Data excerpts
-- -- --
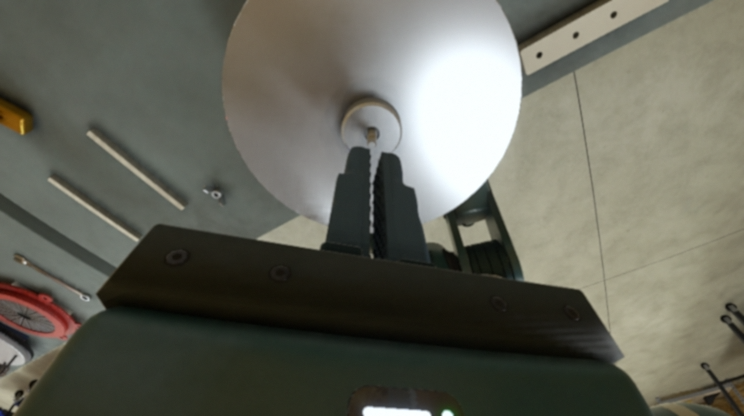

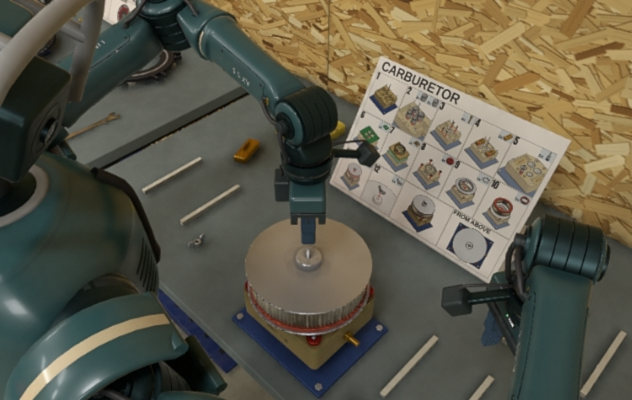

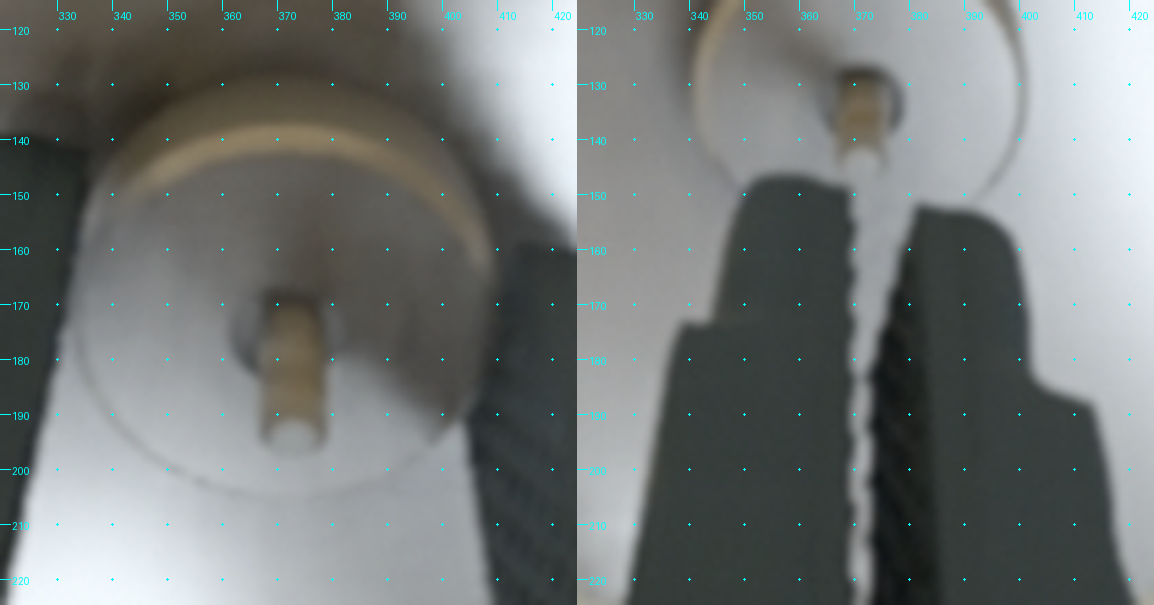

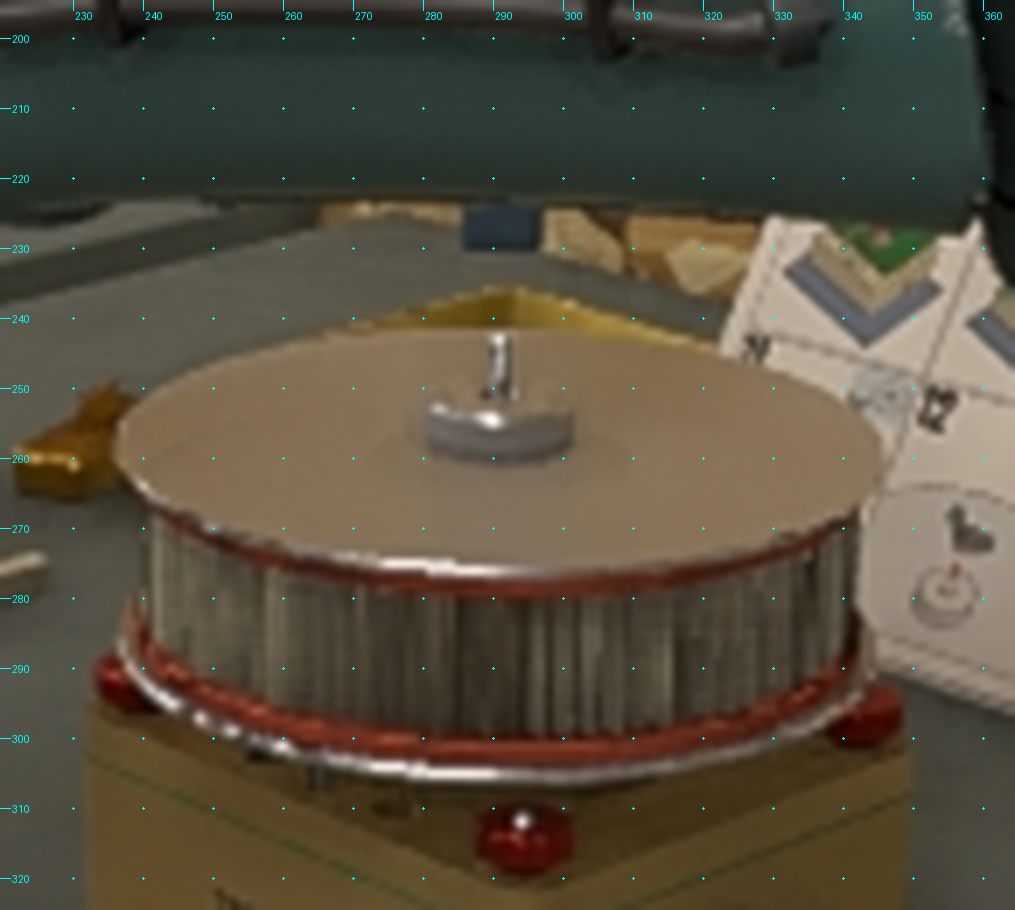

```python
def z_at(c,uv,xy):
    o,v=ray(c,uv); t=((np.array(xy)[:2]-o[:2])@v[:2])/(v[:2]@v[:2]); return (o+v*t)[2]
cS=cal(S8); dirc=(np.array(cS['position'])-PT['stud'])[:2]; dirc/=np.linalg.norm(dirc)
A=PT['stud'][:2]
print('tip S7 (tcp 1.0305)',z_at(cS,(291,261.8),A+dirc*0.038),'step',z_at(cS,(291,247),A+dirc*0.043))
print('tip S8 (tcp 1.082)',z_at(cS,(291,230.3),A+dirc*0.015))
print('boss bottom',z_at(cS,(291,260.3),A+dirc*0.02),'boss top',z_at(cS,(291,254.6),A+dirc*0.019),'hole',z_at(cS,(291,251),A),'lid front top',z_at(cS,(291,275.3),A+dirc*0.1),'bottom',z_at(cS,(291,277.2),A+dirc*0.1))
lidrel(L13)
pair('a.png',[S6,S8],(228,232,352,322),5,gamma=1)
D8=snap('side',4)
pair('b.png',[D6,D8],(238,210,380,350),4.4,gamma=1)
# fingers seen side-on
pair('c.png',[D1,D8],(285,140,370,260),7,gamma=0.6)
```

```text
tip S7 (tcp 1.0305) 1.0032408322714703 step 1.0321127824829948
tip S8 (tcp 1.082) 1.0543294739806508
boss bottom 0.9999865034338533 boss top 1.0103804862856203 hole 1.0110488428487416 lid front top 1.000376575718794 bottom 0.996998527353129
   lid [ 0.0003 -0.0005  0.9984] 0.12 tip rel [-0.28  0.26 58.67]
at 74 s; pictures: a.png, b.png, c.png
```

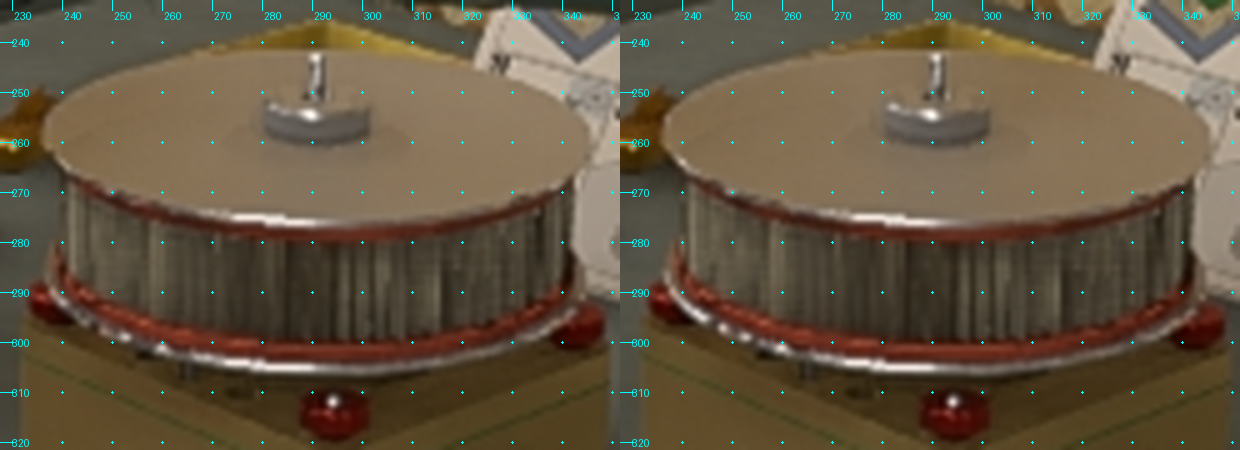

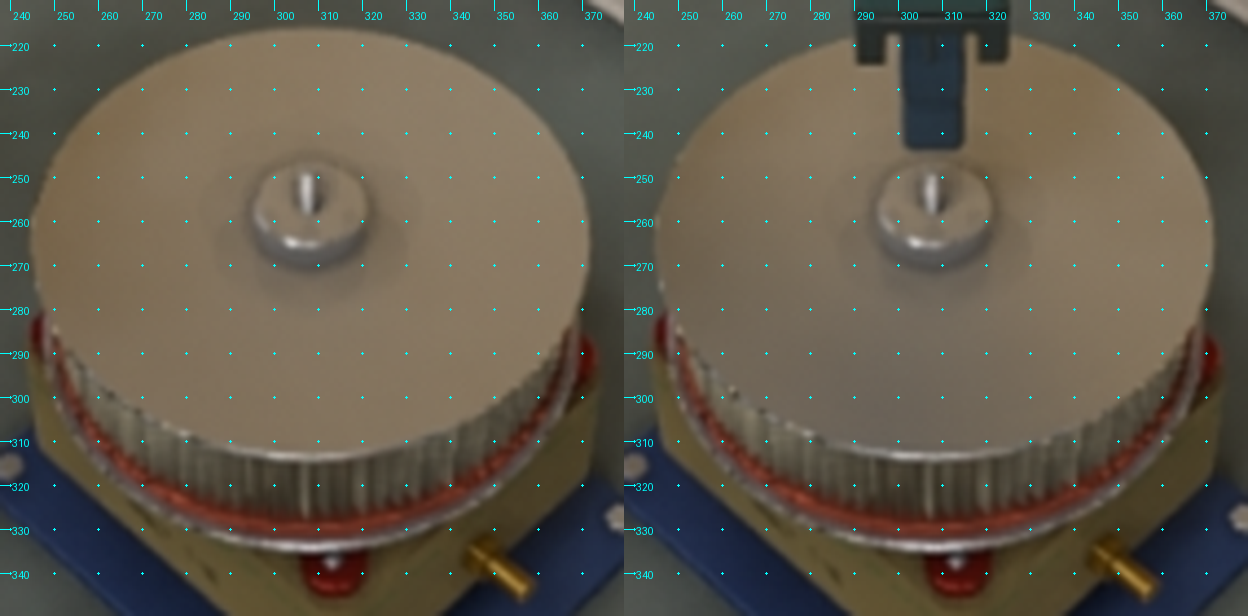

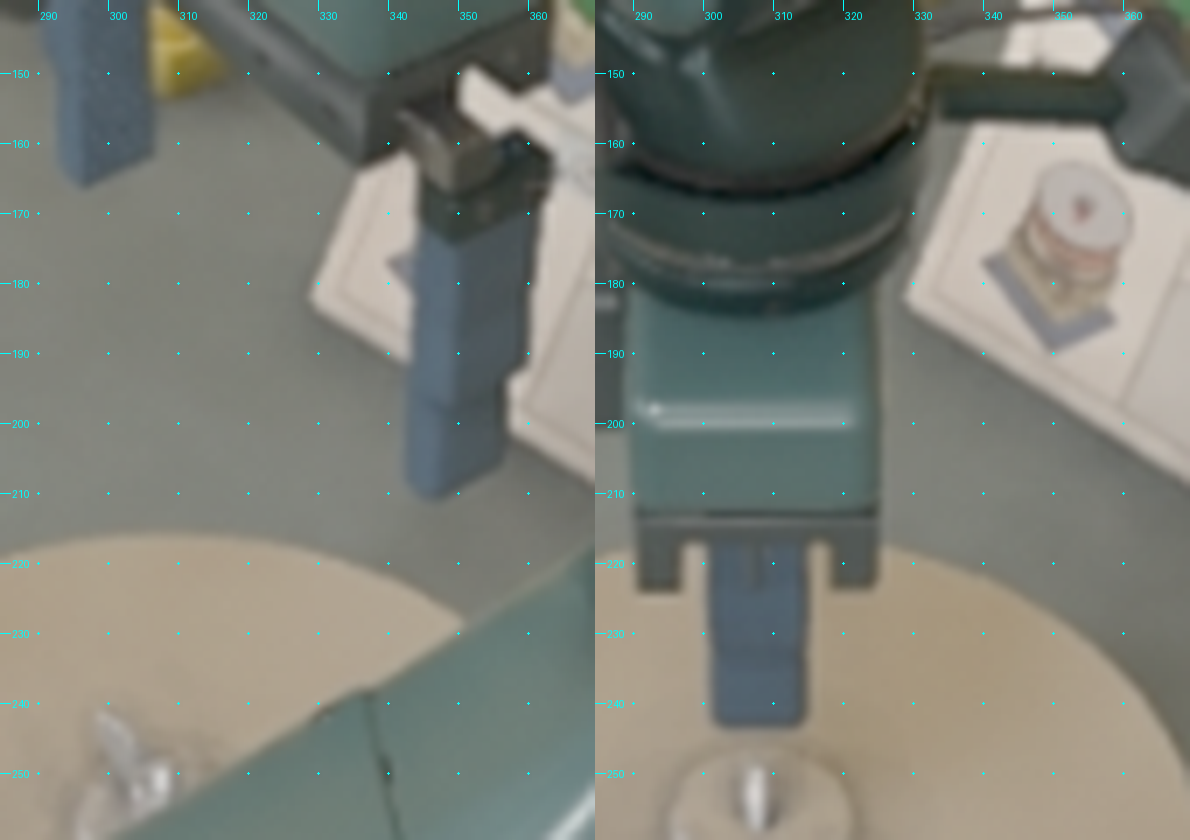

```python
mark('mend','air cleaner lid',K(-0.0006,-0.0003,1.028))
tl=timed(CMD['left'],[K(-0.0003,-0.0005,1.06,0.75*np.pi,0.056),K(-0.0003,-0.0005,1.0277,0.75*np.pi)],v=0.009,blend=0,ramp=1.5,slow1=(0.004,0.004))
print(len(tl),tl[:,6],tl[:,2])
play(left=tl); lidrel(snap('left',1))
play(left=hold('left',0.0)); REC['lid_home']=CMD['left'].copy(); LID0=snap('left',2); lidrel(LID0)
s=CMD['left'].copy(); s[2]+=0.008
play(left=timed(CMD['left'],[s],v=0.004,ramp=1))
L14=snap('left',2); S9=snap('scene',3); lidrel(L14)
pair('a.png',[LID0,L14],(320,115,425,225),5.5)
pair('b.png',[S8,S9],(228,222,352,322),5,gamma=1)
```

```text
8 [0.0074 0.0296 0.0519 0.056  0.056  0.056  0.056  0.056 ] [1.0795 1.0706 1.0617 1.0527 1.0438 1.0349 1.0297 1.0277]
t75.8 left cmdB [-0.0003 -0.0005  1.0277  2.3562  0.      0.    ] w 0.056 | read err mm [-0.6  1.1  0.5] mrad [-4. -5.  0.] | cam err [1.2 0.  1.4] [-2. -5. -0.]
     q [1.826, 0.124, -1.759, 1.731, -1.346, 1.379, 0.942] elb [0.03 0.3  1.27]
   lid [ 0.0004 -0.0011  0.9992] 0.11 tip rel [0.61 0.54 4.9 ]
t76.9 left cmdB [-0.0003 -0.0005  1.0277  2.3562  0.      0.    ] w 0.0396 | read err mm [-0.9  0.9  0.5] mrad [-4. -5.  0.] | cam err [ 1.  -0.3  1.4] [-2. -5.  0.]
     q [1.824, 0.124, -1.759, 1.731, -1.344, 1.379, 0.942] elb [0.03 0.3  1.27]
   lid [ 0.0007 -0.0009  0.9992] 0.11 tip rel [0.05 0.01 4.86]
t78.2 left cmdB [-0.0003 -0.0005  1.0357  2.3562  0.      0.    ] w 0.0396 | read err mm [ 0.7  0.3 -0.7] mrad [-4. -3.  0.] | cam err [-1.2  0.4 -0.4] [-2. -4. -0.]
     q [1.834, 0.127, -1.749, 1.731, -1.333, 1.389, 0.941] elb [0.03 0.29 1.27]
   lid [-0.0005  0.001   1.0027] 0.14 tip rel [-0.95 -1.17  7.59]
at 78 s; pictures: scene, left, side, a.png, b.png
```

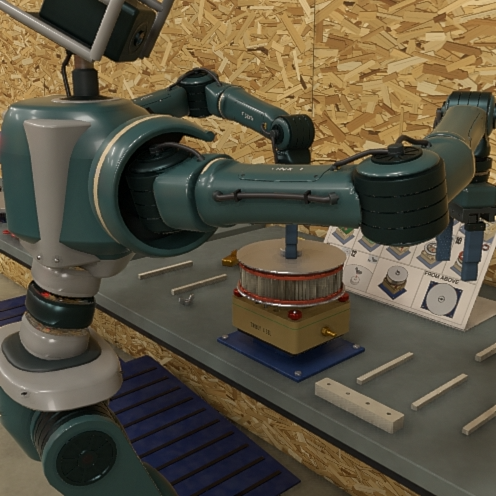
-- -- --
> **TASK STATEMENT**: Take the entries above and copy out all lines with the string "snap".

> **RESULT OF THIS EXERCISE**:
D8=snap('side',4)
play(left=tl); lidrel(snap('left',1))
play(left=hold('left',0.0)); REC['lid_home']=CMD['left'].copy(); LID0=snap('left',2); lidrel(LID0)
L14=snap('left',2); S9=snap('scene',3); lidrel(L14)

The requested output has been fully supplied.